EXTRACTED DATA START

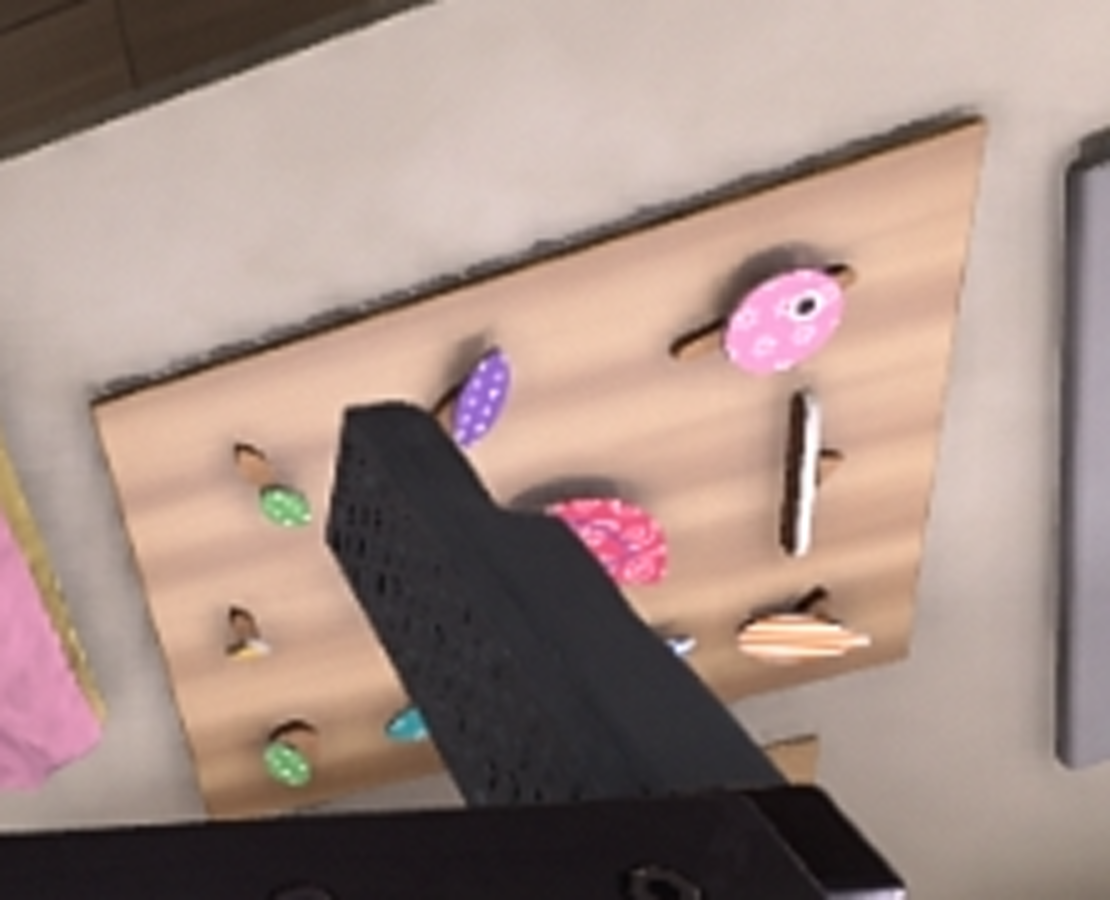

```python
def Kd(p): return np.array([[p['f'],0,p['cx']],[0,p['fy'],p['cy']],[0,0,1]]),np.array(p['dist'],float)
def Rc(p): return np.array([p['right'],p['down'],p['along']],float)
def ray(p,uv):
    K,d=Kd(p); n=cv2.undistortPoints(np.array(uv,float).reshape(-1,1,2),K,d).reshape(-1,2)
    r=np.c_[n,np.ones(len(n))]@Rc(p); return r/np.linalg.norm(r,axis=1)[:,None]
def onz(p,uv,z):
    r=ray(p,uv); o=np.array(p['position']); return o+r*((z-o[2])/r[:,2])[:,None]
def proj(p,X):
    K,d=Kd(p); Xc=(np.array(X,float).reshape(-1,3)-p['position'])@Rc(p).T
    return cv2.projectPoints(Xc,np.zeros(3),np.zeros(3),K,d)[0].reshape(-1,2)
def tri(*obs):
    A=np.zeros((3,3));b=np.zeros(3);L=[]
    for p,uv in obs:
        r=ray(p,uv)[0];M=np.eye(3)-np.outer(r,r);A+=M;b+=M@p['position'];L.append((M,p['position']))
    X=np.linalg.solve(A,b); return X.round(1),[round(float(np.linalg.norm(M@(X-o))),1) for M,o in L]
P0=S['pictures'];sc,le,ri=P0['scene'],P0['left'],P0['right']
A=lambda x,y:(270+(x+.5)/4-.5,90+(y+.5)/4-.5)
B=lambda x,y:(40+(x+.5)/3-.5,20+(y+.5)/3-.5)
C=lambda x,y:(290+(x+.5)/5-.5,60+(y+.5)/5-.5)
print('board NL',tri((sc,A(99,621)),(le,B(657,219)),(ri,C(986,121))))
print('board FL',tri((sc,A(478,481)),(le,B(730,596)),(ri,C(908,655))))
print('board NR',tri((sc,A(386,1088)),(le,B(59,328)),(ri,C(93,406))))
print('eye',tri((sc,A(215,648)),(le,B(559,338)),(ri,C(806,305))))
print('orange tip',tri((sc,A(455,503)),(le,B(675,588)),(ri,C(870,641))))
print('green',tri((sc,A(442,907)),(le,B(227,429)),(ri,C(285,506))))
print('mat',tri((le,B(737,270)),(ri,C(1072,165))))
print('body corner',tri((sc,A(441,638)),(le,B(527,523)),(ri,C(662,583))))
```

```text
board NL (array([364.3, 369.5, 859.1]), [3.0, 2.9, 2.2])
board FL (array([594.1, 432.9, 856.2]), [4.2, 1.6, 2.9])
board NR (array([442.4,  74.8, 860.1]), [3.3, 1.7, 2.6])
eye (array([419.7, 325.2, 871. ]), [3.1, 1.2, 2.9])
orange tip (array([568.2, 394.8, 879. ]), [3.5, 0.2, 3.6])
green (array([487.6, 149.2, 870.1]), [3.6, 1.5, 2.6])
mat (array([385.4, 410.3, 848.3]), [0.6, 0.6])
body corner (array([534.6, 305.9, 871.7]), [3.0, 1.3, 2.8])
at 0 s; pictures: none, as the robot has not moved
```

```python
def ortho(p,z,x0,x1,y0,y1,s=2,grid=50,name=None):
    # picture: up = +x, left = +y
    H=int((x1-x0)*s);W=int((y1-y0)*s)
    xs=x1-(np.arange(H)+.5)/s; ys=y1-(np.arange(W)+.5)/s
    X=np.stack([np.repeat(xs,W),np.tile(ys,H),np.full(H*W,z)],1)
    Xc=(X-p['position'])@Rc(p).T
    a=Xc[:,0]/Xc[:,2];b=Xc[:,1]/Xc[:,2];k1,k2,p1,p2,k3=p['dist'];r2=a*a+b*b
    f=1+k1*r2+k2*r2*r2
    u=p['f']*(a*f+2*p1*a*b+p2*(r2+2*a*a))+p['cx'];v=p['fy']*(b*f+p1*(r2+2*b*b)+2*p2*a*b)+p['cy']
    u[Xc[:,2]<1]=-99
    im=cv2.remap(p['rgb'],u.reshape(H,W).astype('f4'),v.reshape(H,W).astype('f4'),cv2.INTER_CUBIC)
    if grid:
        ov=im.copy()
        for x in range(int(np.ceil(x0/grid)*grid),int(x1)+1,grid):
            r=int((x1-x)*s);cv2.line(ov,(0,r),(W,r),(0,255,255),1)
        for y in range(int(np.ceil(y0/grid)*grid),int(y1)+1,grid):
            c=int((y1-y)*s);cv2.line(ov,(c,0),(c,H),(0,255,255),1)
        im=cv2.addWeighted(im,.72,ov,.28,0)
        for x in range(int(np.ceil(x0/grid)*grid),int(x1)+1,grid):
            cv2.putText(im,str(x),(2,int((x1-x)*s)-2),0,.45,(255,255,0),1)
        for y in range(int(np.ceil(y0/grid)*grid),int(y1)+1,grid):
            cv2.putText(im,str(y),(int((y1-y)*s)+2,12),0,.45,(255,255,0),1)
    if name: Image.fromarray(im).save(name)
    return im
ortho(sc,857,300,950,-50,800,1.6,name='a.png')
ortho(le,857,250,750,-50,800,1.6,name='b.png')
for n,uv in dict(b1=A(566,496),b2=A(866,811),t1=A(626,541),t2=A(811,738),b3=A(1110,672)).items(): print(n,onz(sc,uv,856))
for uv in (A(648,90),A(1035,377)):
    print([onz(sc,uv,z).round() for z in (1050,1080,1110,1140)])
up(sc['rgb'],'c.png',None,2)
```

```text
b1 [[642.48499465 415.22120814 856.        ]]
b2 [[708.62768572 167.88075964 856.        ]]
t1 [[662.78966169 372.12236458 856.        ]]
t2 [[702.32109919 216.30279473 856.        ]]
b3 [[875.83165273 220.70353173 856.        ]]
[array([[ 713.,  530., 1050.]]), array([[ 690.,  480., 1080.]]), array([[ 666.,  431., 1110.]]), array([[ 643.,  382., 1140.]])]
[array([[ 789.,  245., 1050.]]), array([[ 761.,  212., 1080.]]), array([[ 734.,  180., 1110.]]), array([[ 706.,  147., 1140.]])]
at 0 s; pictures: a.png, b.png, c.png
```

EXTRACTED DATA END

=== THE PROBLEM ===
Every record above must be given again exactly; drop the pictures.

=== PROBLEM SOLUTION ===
```python
def Kd(p): return np.array([[p['f'],0,p['cx']],[0,p['fy'],p['cy']],[0,0,1]]),np.array(p['dist'],float)
def Rc(p): return np.array([p['right'],p['down'],p['along']],float)
def ray(p,uv):
    K,d=Kd(p); n=cv2.undistortPoints(np.array(uv,float).reshape(-1,1,2),K,d).reshape(-1,2)
    r=np.c_[n,np.ones(len(n))]@Rc(p); return r/np.linalg.norm(r,axis=1)[:,None]
def onz(p,uv,z):
    r=ray(p,uv); o=np.array(p['position']); return o+r*((z-o[2])/r[:,2])[:,None]
def proj(p,X):
    K,d=Kd(p); Xc=(np.array(X,float).reshape(-1,3)-p['position'])@Rc(p).T
    return cv2.projectPoints(Xc,np.zeros(3),np.zeros(3),K,d)[0].reshape(-1,2)
def tri(*obs):
    A=np.zeros((3,3));b=np.zeros(3);L=[]
    for p,uv in obs:
        r=ray(p,uv)[0];M=np.eye(3)-np.outer(r,r);A+=M;b+=M@p['position'];L.append((M,p['position']))
    X=np.linalg.solve(A,b); return X.round(1),[round(float(np.linalg.norm(M@(X-o))),1) for M,o in L]
P0=S['pictures'];sc,le,ri=P0['scene'],P0['left'],P0['right']
A=lambda x,y:(270+(x+.5)/4-.5,90+(y+.5)/4-.5)
B=lambda x,y:(40+(x+.5)/3-.5,20+(y+.5)/3-.5)
C=lambda x,y:(290+(x+.5)/5-.5,60+(y+.5)/5-.5)
print('board NL',tri((sc,A(99,621)),(le,B(657,219)),(ri,C(986,121))))
print('board FL',tri((sc,A(478,481)),(le,B(730,596)),(ri,C(908,655))))
print('board NR',tri((sc,A(386,1088)),(le,B(59,328)),(ri,C(93,406))))
print('eye',tri((sc,A(215,648)),(le,B(559,338)),(ri,C(806,305))))
print('orange tip',tri((sc,A(455,503)),(le,B(675,588)),(ri,C(870,641))))
print('green',tri((sc,A(442,907)),(le,B(227,429)),(ri,C(285,506))))
print('mat',tri((le,B(737,270)),(ri,C(1072,165))))
print('body corner',tri((sc,A(441,638)),(le,B(527,523)),(ri,C(662,583))))
```

```text
board NL (array([364.3, 369.5, 859.1]), [3.0, 2.9, 2.2])
board FL (array([594.1, 432.9, 856.2]), [4.2, 1.6, 2.9])
board NR (array([442.4,  74.8, 860.1]), [3.3, 1.7, 2.6])
eye (array([419.7, 325.2, 871. ]), [3.1, 1.2, 2.9])
orange tip (array([568.2, 394.8, 879. ]), [3.5, 0.2, 3.6])
green (array([487.6, 149.2, 870.1]), [3.6, 1.5, 2.6])
mat (array([385.4, 410.3, 848.3]), [0.6, 0.6])
body corner (array([534.6, 305.9, 871.7]), [3.0, 1.3, 2.8])
at 0 s; pictures: none, as the robot has not moved
```

```python
def ortho(p,z,x0,x1,y0,y1,s=2,grid=50,name=None):
    # picture: up = +x, left = +y
    H=int((x1-x0)*s);W=int((y1-y0)*s)
    xs=x1-(np.arange(H)+.5)/s; ys=y1-(np.arange(W)+.5)/s
    X=np.stack([np.repeat(xs,W),np.tile(ys,H),np.full(H*W,z)],1)
    Xc=(X-p['position'])@Rc(p).T
    a=Xc[:,0]/Xc[:,2];b=Xc[:,1]/Xc[:,2];k1,k2,p1,p2,k3=p['dist'];r2=a*a+b*b
    f=1+k1*r2+k2*r2*r2
    u=p['f']*(a*f+2*p1*a*b+p2*(r2+2*a*a))+p['cx'];v=p['fy']*(b*f+p1*(r2+2*b*b)+2*p2*a*b)+p['cy']
    u[Xc[:,2]<1]=-99
    im=cv2.remap(p['rgb'],u.reshape(H,W).astype('f4'),v.reshape(H,W).astype('f4'),cv2.INTER_CUBIC)
    if grid:
        ov=im.copy()
        for x in range(int(np.ceil(x0/grid)*grid),int(x1)+1,grid):
            r=int((x1-x)*s);cv2.line(ov,(0,r),(W,r),(0,255,255),1)
        for y in range(int(np.ceil(y0/grid)*grid),int(y1)+1,grid):
            c=int((y1-y)*s);cv2.line(ov,(c,0),(c,H),(0,255,255),1)
        im=cv2.addWeighted(im,.72,ov,.28,0)
        for x in range(int(np.ceil(x0/grid)*grid),int(x1)+1,grid):
            cv2.putText(im,str(x),(2,int((x1-x)*s)-2),0,.45,(255,255,0),1)
        for y in range(int(np.ceil(y0/grid)*grid),int(y1)+1,grid):
            cv2.putText(im,str(y),(int((y1-y)*s)+2,12),0,.45,(255,255,0),1)
    if name: Image.fromarray(im).save(name)
    return im
ortho(sc,857,300,950,-50,800,1.6,name='a.png')
ortho(le,857,250,750,-50,800,1.6,name='b.png')
for n,uv in dict(b1=A(566,496),b2=A(866,811),t1=A(626,541),t2=A(811,738),b3=A(1110,672)).items(): print(n,onz(sc,uv,856))
for uv in (A(648,90),A(1035,377)):
    print([onz(sc,uv,z).round() for z in (1050,1080,1110,1140)])
up(sc['rgb'],'c.png',None,2)
```

```text
b1 [[642.48499465 415.22120814 856.        ]]
b2 [[708.62768572 167.88075964 856.        ]]
t1 [[662.78966169 372.12236458 856.        ]]
t2 [[702.32109919 216.30279473 856.        ]]
b3 [[875.83165273 220.70353173 856.        ]]
[array([[ 713.,  530., 1050.]]), array([[ 690.,  480., 1080.]]), array([[ 666.,  431., 1110.]]), array([[ 643.,  382., 1140.]])]
[array([[ 789.,  245., 1050.]]), array([[ 761.,  212., 1080.]]), array([[ 734.,  180., 1110.]]), array([[ 706.,  147., 1140.]])]
at 0 s; pictures: a.png, b.png, c.png
```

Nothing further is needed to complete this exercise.